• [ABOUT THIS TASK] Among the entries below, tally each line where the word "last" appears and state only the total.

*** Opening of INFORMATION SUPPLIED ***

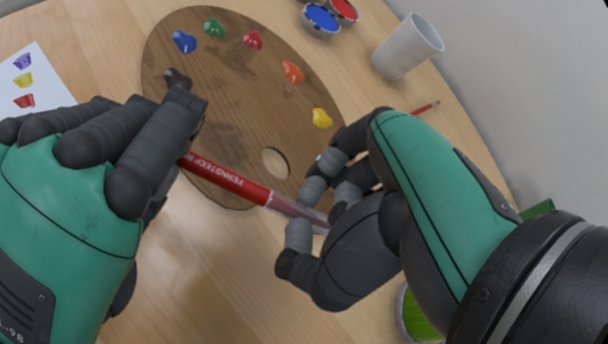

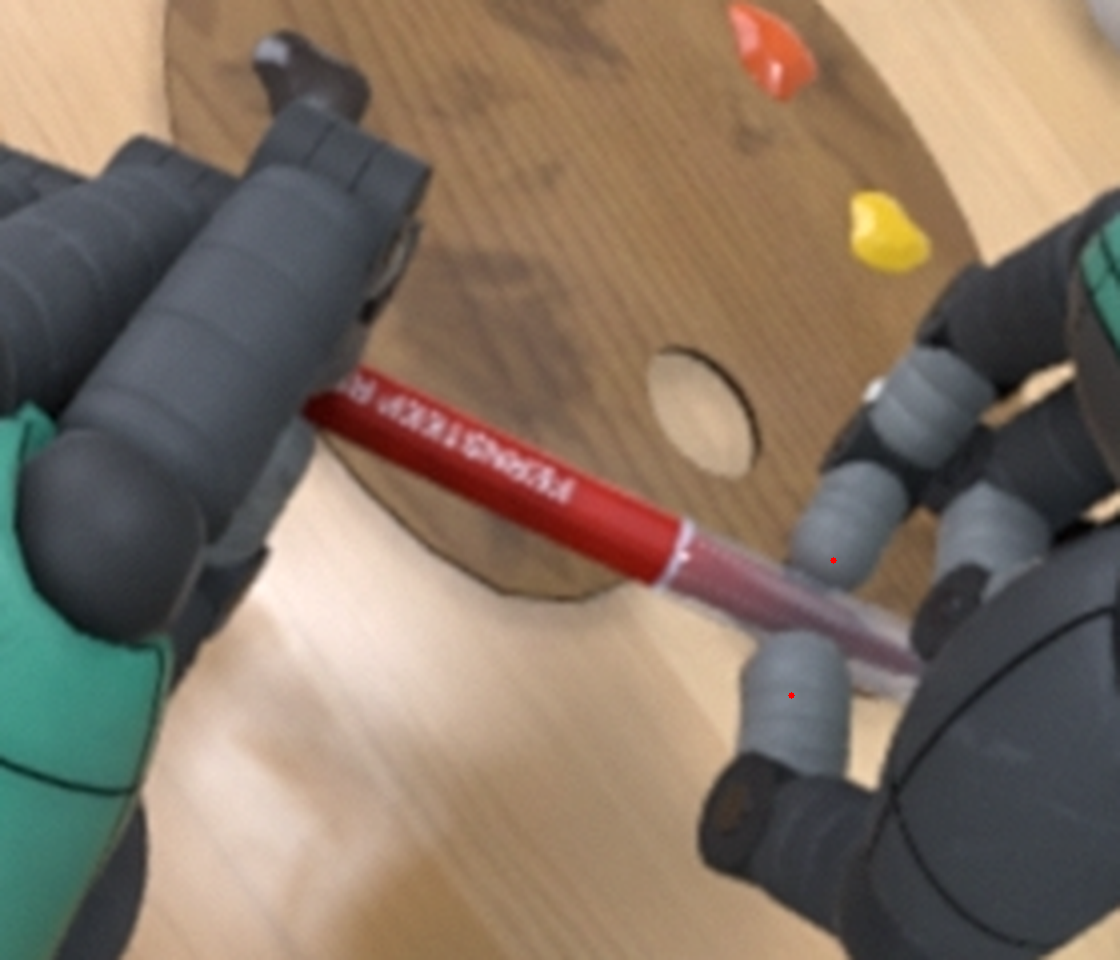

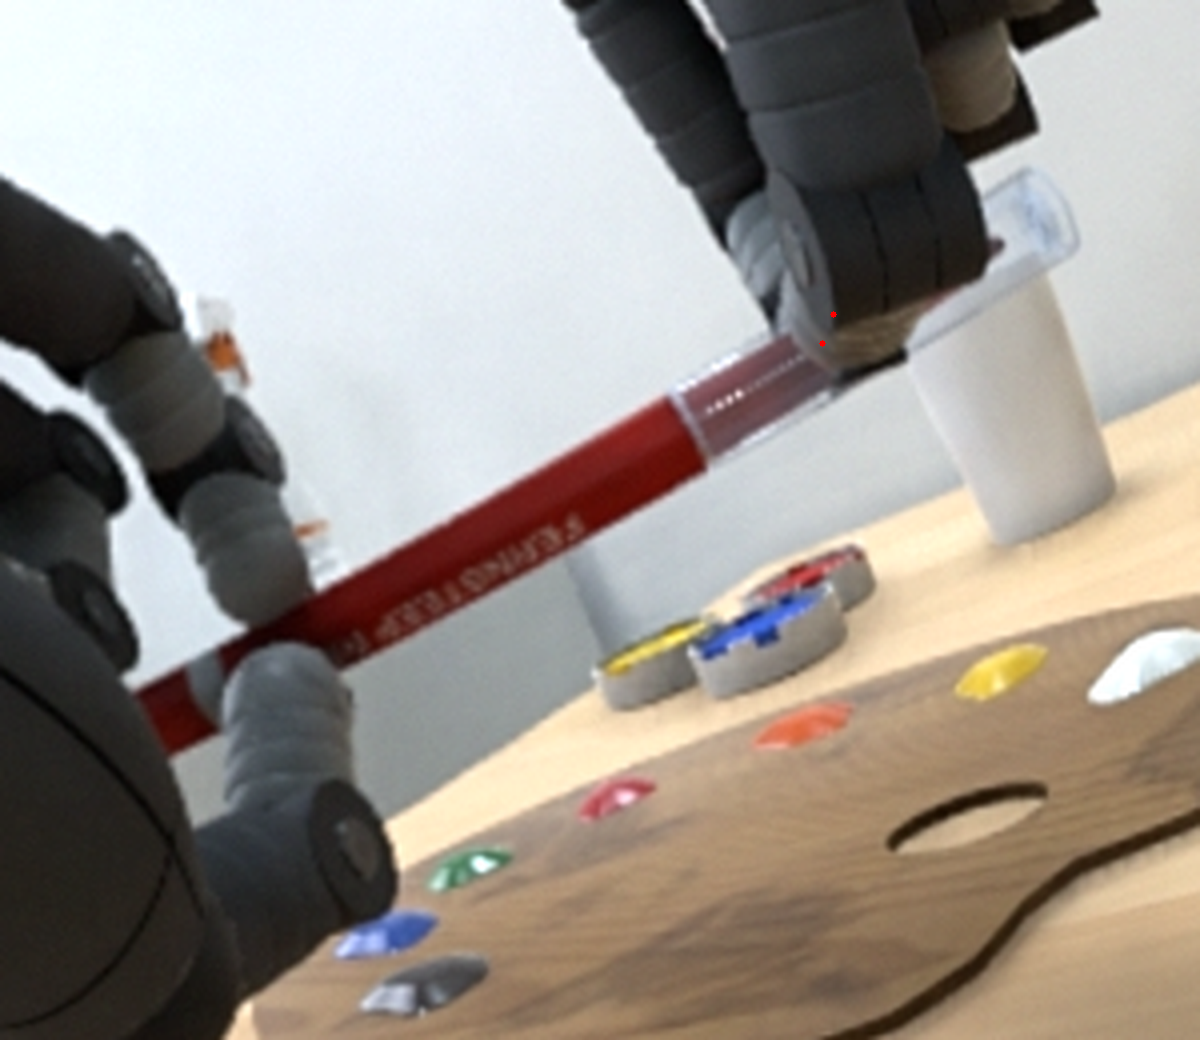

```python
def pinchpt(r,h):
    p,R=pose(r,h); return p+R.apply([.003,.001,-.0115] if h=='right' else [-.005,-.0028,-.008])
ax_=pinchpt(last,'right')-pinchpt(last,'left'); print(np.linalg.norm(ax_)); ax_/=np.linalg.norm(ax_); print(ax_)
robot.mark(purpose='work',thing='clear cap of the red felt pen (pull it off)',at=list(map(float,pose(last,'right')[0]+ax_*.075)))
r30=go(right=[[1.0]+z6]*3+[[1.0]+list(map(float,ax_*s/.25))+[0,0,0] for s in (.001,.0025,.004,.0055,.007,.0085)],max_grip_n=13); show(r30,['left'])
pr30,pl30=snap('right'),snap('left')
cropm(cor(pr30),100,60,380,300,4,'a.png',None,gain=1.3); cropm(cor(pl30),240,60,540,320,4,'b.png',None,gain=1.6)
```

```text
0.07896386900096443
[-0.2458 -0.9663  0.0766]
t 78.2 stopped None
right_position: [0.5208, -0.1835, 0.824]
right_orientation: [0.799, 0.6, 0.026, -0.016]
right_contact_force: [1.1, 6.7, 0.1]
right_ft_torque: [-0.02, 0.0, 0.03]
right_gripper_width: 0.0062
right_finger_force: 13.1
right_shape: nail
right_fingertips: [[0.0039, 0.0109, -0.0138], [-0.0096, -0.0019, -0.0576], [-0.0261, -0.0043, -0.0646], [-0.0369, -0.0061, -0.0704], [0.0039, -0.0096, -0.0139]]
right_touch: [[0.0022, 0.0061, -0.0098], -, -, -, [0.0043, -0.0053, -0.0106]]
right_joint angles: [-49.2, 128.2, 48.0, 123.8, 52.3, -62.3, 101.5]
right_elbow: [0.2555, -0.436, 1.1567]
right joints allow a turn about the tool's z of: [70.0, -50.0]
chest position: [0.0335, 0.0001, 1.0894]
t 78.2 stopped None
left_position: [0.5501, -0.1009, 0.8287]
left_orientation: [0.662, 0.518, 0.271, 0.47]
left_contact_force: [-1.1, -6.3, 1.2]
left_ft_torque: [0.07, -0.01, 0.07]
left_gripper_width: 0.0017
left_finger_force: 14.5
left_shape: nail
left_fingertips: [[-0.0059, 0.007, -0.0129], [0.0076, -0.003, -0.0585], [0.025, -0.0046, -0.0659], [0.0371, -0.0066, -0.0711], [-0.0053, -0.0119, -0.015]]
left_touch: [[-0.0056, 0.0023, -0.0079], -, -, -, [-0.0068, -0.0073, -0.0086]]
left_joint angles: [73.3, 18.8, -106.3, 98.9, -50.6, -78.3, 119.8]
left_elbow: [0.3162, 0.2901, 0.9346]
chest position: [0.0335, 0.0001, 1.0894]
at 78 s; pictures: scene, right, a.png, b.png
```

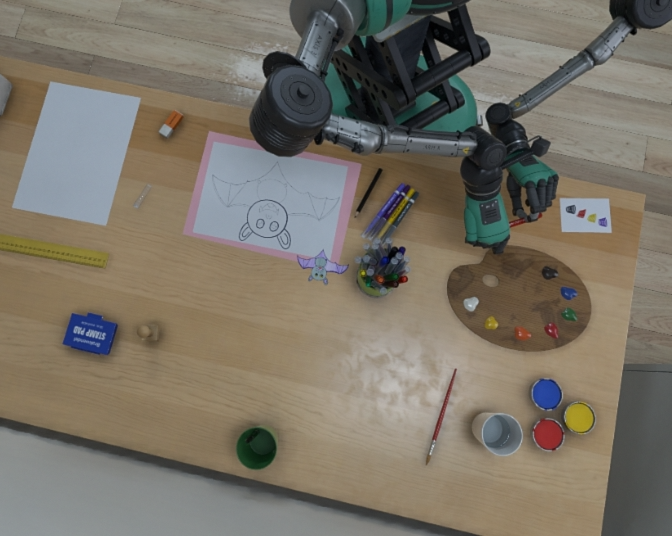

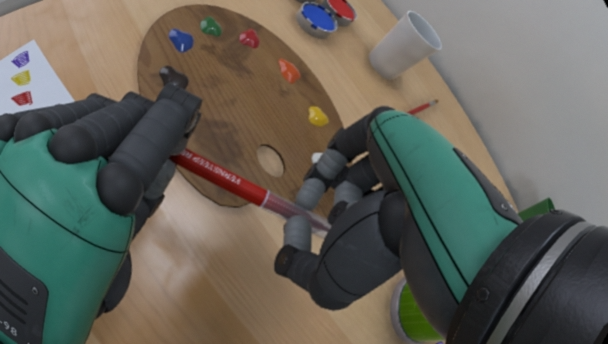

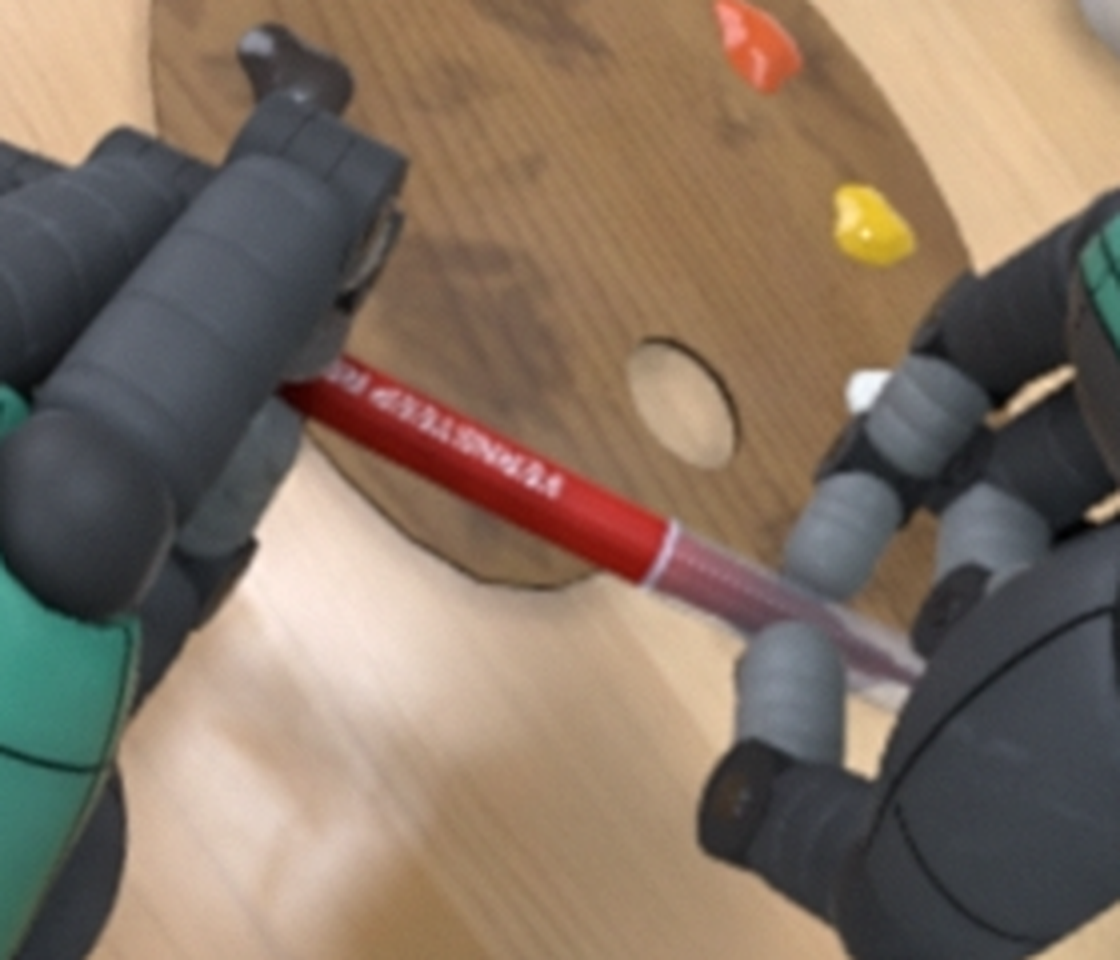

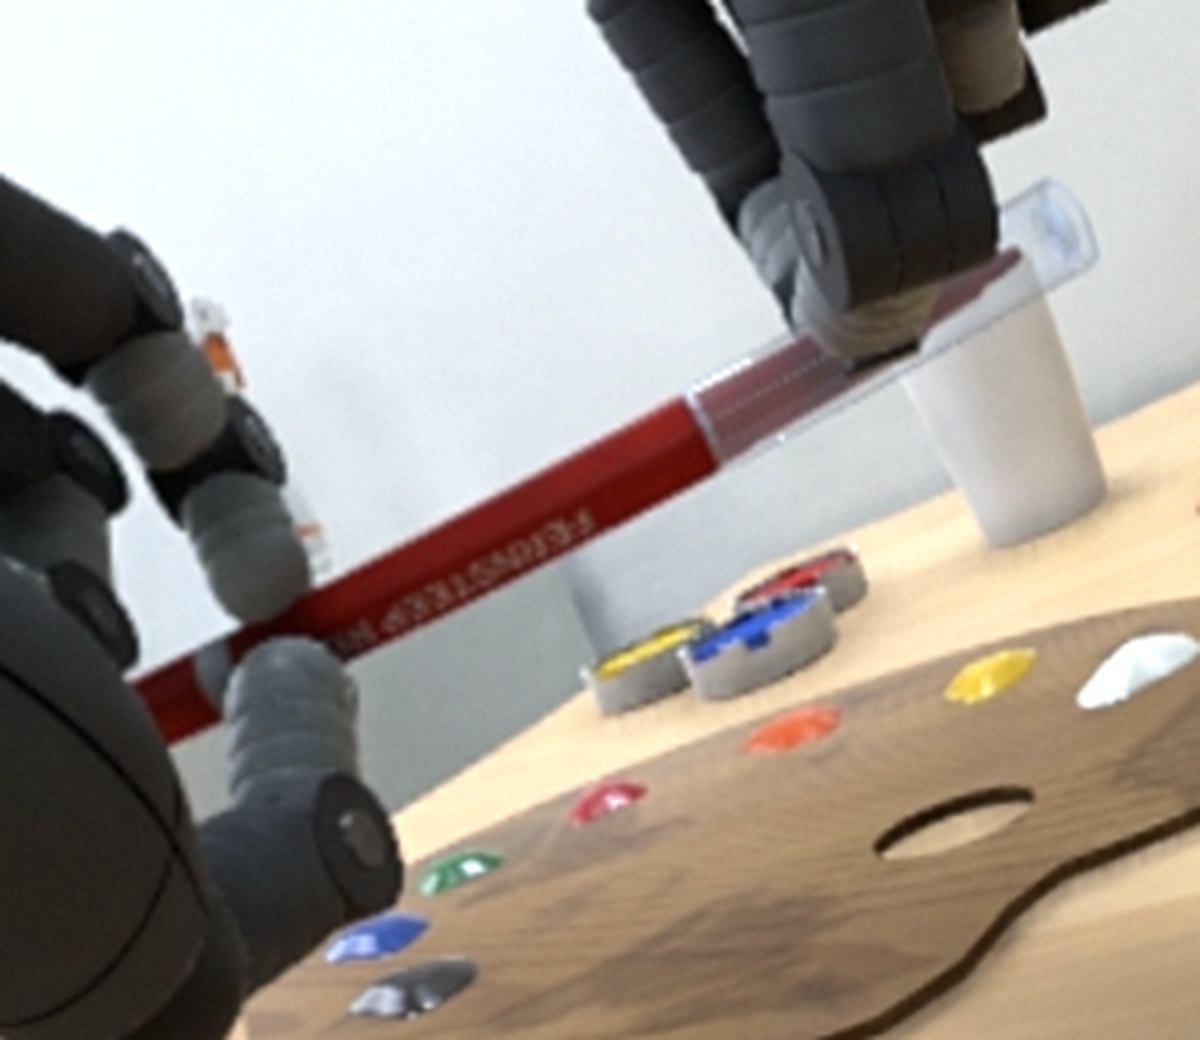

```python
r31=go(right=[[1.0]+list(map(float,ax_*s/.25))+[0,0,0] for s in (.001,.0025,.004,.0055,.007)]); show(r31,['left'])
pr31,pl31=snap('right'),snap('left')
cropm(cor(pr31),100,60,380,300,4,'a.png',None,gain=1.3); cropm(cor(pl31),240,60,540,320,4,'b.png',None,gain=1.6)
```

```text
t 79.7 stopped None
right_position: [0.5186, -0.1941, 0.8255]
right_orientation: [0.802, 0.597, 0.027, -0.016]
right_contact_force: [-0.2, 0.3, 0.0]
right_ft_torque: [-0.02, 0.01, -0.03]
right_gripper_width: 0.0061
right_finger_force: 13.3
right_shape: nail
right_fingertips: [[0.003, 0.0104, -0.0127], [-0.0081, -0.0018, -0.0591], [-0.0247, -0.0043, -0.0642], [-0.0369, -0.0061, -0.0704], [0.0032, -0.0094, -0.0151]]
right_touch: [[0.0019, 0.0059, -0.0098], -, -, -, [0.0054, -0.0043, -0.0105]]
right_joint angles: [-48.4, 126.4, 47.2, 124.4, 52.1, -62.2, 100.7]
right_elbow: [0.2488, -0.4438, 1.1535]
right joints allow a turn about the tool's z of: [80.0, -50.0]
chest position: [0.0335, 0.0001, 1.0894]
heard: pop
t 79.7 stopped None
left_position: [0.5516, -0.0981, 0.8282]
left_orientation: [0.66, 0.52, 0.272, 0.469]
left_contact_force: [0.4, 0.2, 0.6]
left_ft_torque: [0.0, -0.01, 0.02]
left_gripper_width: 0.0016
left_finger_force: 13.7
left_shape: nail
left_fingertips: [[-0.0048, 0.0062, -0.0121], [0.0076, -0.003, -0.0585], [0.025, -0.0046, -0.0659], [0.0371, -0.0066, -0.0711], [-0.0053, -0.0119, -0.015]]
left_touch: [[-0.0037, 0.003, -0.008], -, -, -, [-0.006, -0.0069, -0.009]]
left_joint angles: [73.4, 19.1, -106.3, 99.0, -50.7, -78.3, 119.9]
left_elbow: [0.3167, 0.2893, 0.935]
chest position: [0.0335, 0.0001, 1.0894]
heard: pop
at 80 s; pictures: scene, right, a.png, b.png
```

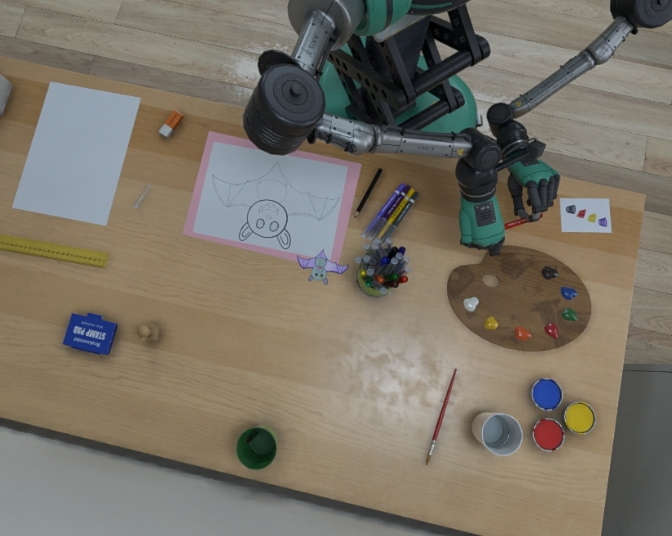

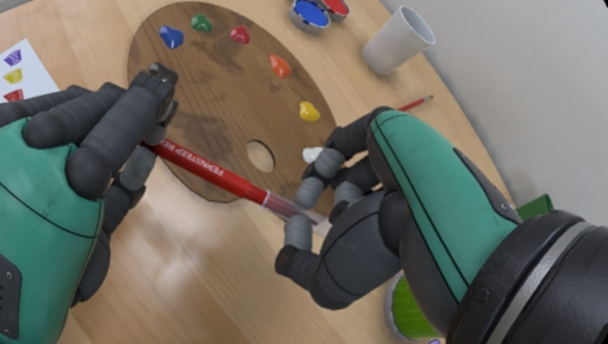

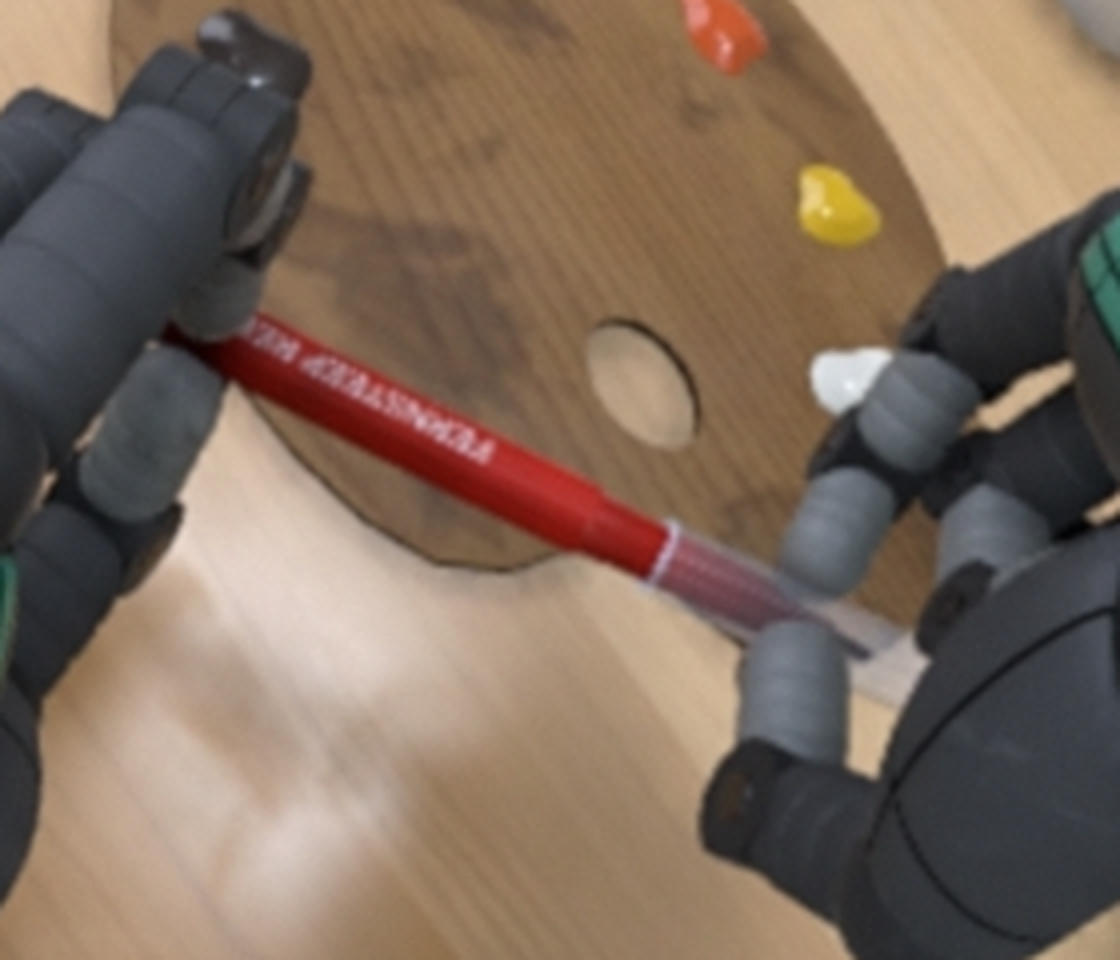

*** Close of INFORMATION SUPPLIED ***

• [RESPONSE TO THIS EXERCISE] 2